A fast and memory-efficient spectral Galerkin scheme for distributed elliptic optimal control problems

TL;DR

This paper presents a high-order spectral Galerkin method with a specialized preconditioner for efficiently solving large-scale distributed elliptic optimal control problems governed by convection-diffusion-reaction equations, ensuring fast convergence and low memory usage.

Contribution

It introduces a novel spectral Galerkin scheme combined with a matrix-free preconditioner tailored for CDR-based optimal control problems, improving computational efficiency.

Findings

Krylov methods converge in few iterations regardless of problem size

Preconditioner operates with linear complexity

Numerical results confirm robustness and efficiency

Abstract

Many scientific and engineering challenges can be formulated as optimization problems which are constrained by partial differential equations (PDEs).

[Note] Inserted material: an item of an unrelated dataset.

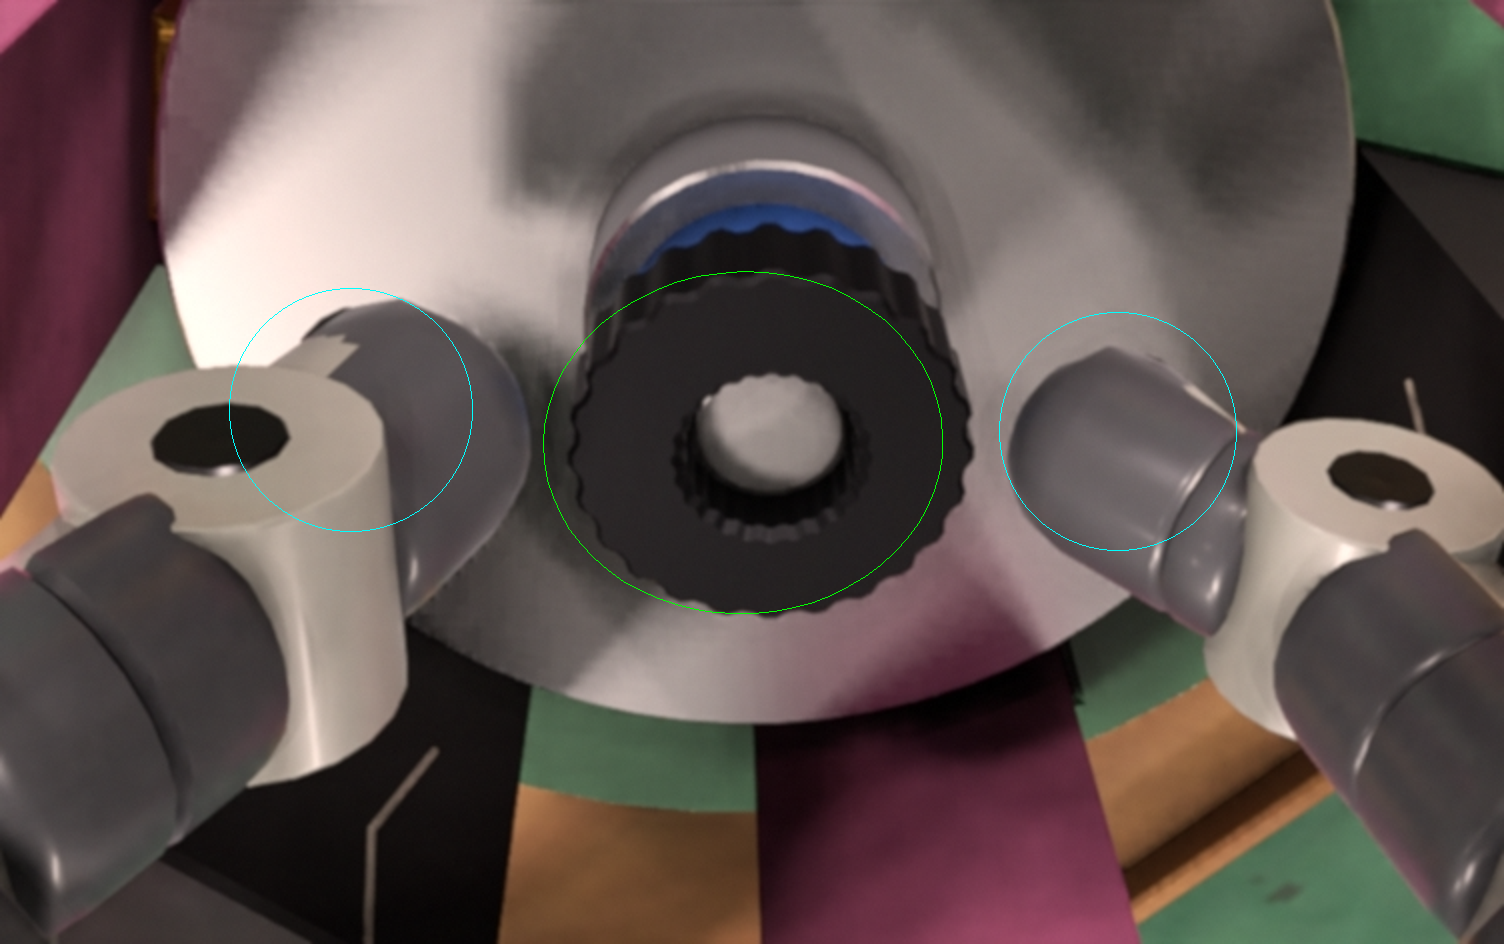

These include inverse problems, control problems, and design problems. As a major challenge, the associated optimization procedures are inherently large-scale. To ensure computational tractability, the design of efficient and robust iterative methods becomes imperative. To meet this challenge, this paper introduces a fast and memory-efficient preconditioned iterative scheme for a class of distributed optimal control problems governed by convection-diffusion-reaction (CDR) equations. As an alternative to low-order discretizations and Schur-complement block preconditioners, the scheme combines a high-order spectral Galerkin method with an efficient preconditioner tailored specifically for the CDR application. The preconditioner is matrix-free and can be applied within linear complexity where the proportionality constant is small. Numerical results demonstrate that the preconditioner is ideal in the sense that appropriate Krylov subspace methods converge within a low number of iterations, independently of the problem size and the Tikhonov regularization parameter.